Now, I'm not a sore loser. If we fuck up and lose as a result, I say "well, that sucked. We fucked up and lost because of it. Now we know what we need to do better next time." If we row hard and well and try our best and get beaten anyway I say "well, we did our best and got beat by a superior crew. well done, guys. we'll get 'em next time." I do not toss about accusations of cheating to alleviate my personal disappointment. Even now I will not name names of persons or clubs involved because I am aware that I may not know the whole story. Things aren't always as they seem, and I may be (and I frankly hope I am) wrong. Still, it's hard to ignore the stories that nearly every boat from my club told as they came off the water--stories of a biased start-marshall, opponents rowing in crews where they weren't allowed, and the misfortunes of badly located waterfoul.

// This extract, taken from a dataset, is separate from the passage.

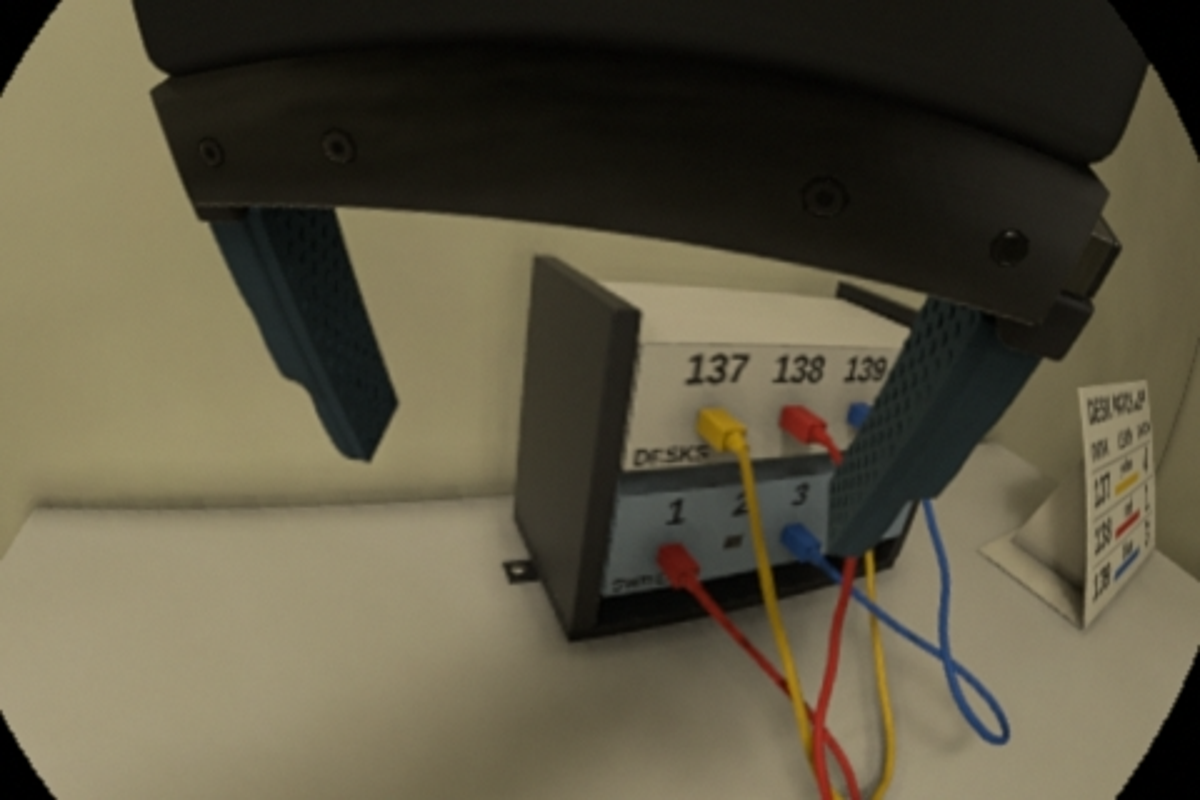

It's sad when kids see the example set by their selfish elders and mimick their behaviour. It's sad that we can take what should be one of the most pure, fair, and ideal institutions humanity has ever created and twist it at both the local (as I saw on saturday) and international (as the drug accusations surrounding the Greek sprinters demonstrates) levels. I wish I hadn't seen what I saw on saturday. I would rather lose a fair fight than win a rigged one anyday, and it's sad that not everyone feels the same.

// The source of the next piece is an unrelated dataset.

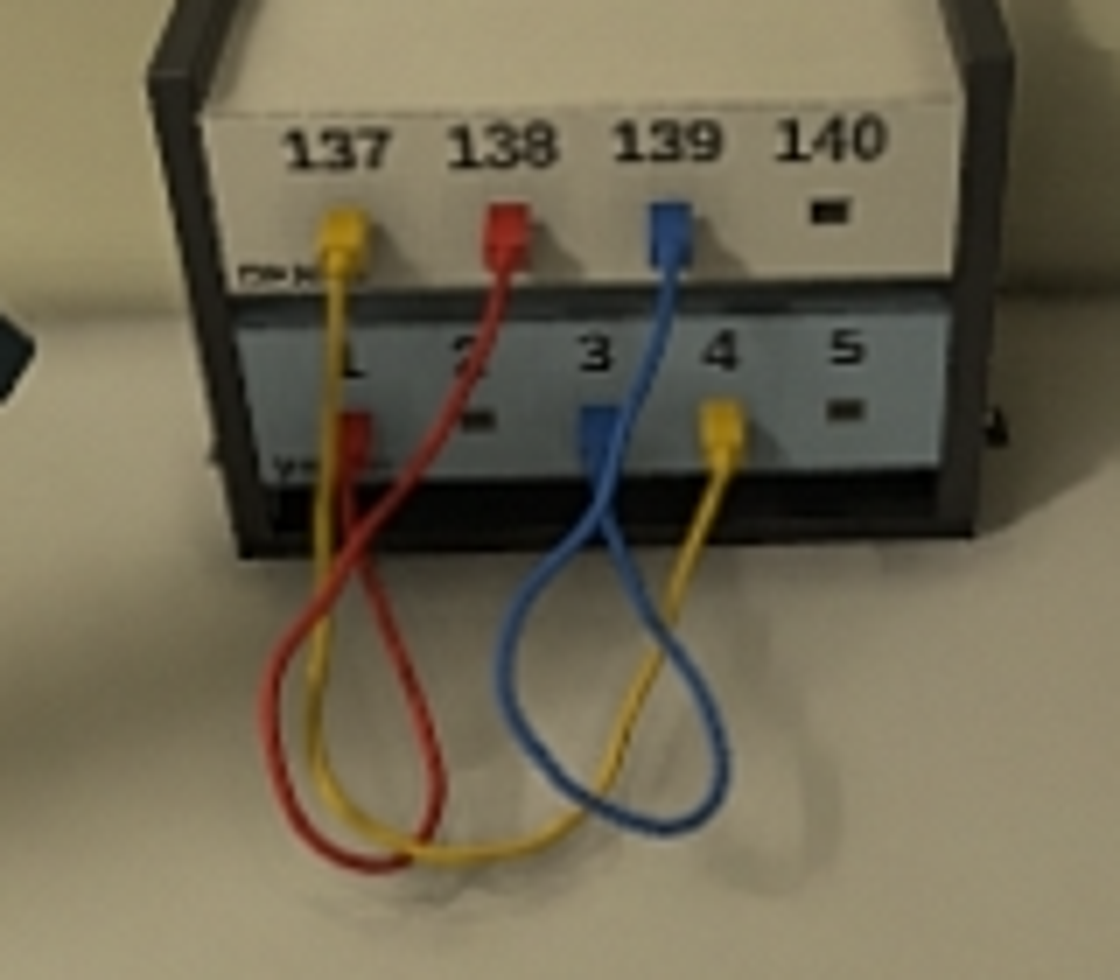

But I don't run the world (one of the key global problems), and not everyone agrees with me (another serious flaw of the planet). It's important to remember however, when accusations of doping and biased judging cast a dull shadow on the shining vision of the future the Olympic Games offers, that the vast majority of athletes, coaches, judges, and fans do feel the same way. For every athlete who makes the headlines because of a cheating scandal, thousands more have gone about their business, quietly pouring their mind, body, and soul into their event of choice in complete fairness and total anonymity. It is important to remeber this because it's so easy to become jaded and cynical in the face of constant reports of cheating and corruption, but cynicism and pessimism won't bring the Olympic vision of a cooperative future to fruition. We must, at all costs, maintain the naivete and optimism we had as children. We must continue to believe in the basic goodness of humanity, greatness of heroes, and the possibiltity that the little guy can still take down the giant (WAY TO GO, PUERTO RICO!!!!!). We must continue to believe, because if we don't our own skepticism will become a self-fulfilling prophecy. The world is what we make it, and a better world starts with fair play and good sportsmanship in our small, insignificant, everday lives. Let the games begin.